Mainship is a hardware- and software-based media monitoring solution with the ability to tag and archive several channels of video feeds and to rapidly provide a sequence of video clips based on user queries.  Our Speech-to-Screen (STS) component combines a multi-language speech recognition capability with translation tools to convert foreign language audio broadcasts to English text.  This application is currently being used by the CIA, the FBI, DIA, and ONI.

Mainship

 

BOBCAT
As most of you are familiar with BOBCAT I won't go into all of the specific details. The BOBCAT approach provides a suite of capabilities for discovering themes and exploring relationships found in unstructured data.  BOBCAT goes beyond simple trend analysis by turning data into actionable intelligence that can be used to predict future events.  BOBCAT accomplishes this by identifying Themes and Networks, Predicting events, and tracking them over time.



Bobcat

 In this figure we can see the themes that have emerged over time as of the evening of August 6, 2008.  On August 4 we see discussions of terrorist activities in Iraq and India, a peak about a terror attack in China, followed by Olympic security concerns in Beijing.  This illustrates the causality one can observe in trends using a tool such as BOBCAT.  The discussions about security concerns are no doubt in response to the terror attack.  A non causal example is observed in the Guantanamo Bay Terror trial example.  We can see in midday August 6 there was discussion in the news about both that and the Karadzic pending trial.  When a verdict was reached later that day in the terror trial, those news articles formed their own theme and spiked as news activity increased.

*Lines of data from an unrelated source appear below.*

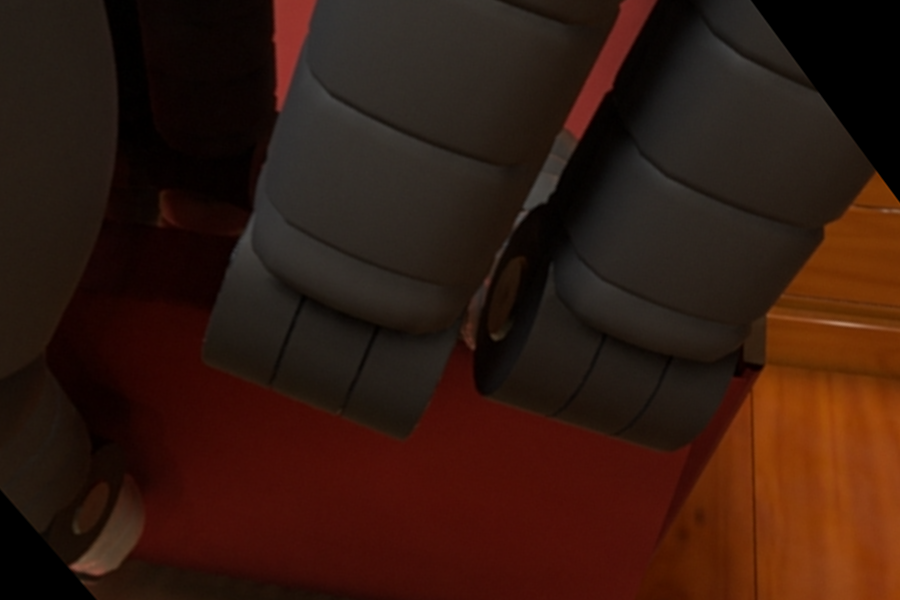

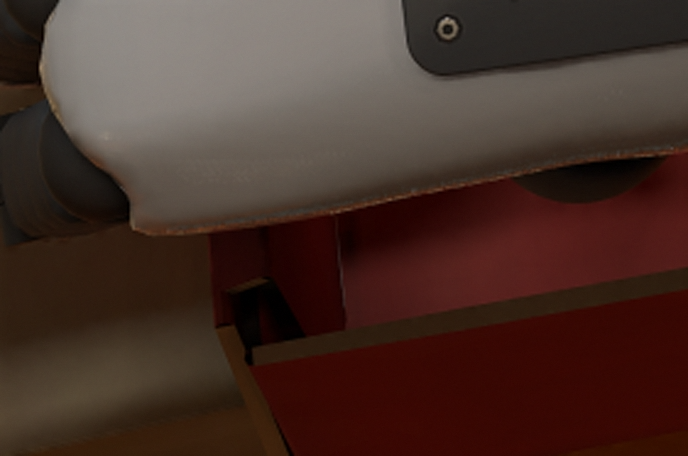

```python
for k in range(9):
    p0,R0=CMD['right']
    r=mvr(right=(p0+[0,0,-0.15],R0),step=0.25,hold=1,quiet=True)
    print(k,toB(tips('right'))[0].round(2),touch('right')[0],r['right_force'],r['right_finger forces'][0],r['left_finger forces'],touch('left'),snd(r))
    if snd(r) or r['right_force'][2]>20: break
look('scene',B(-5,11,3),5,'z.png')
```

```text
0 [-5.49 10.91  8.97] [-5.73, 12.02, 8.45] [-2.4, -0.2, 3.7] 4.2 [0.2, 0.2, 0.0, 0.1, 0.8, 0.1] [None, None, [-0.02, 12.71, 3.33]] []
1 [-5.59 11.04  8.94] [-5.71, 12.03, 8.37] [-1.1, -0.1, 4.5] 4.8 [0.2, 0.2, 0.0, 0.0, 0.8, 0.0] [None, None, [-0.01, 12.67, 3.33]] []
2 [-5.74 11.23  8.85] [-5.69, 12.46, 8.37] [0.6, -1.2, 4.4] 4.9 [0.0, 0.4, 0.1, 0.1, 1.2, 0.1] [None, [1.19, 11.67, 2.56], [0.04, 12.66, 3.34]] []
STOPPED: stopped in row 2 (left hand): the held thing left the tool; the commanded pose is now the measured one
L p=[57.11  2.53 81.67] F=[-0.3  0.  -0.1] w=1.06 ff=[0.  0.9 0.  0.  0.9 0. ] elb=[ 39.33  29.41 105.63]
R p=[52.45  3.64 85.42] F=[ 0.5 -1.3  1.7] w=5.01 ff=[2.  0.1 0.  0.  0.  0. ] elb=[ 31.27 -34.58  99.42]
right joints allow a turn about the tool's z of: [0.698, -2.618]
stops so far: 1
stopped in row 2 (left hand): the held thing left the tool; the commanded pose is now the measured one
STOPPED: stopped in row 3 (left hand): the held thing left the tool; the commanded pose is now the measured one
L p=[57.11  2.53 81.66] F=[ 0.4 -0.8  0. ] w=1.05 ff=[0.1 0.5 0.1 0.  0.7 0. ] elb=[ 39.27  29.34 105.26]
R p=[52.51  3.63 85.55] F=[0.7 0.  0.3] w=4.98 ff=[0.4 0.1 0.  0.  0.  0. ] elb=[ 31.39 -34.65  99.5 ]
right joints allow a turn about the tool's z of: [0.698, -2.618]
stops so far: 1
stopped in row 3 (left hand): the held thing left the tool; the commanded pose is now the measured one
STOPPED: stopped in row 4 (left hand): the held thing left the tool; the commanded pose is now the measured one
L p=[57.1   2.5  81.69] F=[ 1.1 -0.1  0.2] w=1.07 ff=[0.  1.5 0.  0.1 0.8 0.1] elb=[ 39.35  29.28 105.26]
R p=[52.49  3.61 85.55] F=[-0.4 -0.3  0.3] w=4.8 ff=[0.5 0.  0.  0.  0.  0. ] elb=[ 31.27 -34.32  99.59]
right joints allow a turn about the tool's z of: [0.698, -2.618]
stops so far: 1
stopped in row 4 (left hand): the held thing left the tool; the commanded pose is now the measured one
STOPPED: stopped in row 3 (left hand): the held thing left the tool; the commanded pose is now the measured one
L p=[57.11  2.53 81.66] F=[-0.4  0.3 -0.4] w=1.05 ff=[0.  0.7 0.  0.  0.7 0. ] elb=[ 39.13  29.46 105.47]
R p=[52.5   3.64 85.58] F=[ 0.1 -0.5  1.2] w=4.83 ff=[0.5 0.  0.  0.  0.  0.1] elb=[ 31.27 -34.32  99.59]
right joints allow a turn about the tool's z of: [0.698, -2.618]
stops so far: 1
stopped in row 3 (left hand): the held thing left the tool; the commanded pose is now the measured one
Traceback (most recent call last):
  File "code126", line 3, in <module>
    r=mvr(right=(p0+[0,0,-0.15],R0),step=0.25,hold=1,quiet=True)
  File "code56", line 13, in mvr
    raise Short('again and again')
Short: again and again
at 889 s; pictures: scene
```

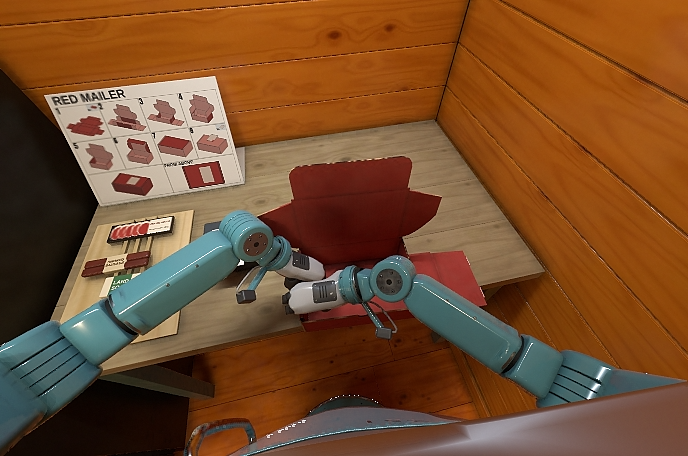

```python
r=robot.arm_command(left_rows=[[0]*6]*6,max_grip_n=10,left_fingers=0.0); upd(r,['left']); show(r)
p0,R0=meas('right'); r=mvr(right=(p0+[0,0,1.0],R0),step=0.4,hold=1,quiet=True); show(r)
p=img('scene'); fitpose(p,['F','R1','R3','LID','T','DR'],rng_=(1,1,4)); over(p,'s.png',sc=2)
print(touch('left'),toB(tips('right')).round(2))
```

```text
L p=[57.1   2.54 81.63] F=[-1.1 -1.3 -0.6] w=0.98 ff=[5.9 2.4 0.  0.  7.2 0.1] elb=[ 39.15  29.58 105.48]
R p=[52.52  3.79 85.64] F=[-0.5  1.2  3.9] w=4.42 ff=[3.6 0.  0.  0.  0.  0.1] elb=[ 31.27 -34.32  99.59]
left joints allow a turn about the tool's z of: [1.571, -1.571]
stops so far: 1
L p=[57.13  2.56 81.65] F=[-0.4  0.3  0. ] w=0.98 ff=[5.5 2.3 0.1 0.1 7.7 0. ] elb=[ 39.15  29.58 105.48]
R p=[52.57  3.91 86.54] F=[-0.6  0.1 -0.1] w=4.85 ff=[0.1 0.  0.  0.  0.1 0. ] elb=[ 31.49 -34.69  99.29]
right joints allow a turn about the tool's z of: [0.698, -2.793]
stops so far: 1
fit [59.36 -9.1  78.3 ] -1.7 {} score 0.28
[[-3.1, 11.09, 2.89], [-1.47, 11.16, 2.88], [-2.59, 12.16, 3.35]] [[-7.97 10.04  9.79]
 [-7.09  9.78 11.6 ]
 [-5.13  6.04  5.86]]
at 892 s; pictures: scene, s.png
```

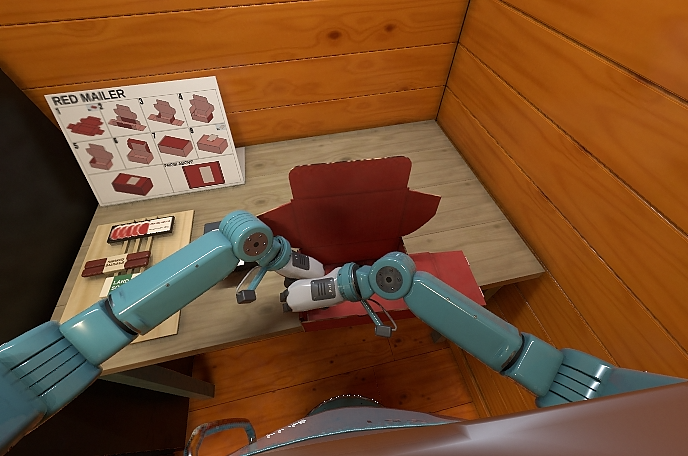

To use the “needle in the haystack” analogy, BOBCAT is able to identify the number of haystacks in a data set and give each one a meaningful label.  The analyst is able to scan the themes and quickly determine what is important and what is not, leading to more focused analysis. 

The BOBCAT/Mainship Integrated Solution

In the below figure we illustrate our integrated BOBCAT/Mainship solution for total information dominance of unstructured news media.  This approach supports news media in any format: text, audio, or video.  We work through this figure from right to left starting with step 1.  In step (1), unstructured text news sources are being indexed and processed by both BOBCAT and Mainship.  In step (2) BOBCAT and Mainship execute their powerful analytic capabilities including automatic activity and relationship  identification, 24x7 monitoring, and speech to screen audio conversion on the unstructured news sources.  In step (3) we illustrate how an analyst can still execute a specific query to retrieve a relevant subset of the text, video, and audio data as is shown in step (4).  A differentiator is step (5), where the analyst will discover new activities from BOBCAT that would be missed using search technologies.